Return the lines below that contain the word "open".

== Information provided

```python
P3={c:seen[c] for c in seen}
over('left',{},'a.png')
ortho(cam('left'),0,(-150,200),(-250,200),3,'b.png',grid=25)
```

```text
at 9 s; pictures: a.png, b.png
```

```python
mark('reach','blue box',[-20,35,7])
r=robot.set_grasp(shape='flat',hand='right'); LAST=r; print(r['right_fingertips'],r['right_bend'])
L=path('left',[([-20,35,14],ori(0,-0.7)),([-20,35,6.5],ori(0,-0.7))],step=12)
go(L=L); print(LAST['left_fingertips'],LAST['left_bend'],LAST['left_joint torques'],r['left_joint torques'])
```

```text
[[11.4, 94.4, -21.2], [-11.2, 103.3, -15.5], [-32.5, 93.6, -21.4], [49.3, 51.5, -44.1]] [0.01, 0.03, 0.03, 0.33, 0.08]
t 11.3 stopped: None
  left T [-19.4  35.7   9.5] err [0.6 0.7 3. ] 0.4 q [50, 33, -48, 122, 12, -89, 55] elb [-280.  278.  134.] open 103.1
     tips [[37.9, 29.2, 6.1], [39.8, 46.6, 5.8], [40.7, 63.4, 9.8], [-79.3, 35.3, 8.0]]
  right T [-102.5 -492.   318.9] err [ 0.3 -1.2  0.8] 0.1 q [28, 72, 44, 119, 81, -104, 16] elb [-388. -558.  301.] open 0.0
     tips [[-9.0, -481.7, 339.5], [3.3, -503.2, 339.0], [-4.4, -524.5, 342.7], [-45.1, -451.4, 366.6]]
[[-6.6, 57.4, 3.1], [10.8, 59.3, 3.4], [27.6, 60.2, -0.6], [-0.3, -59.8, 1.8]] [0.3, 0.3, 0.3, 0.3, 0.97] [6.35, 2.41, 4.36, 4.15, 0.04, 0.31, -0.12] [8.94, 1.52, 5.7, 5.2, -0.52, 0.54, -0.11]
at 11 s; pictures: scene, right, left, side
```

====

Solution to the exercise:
  left T [-19.4  35.7   9.5] err [0.6 0.7 3. ] 0.4 q [50, 33, -48, 122, 12, -89, 55] elb [-280.  278.  134.] open 103.1
  right T [-102.5 -492.   318.9] err [ 0.3 -1.2  0.8] 0.1 q [28, 72, 44, 119, 81, -104, 16] elb [-388. -558.  301.] open 0.0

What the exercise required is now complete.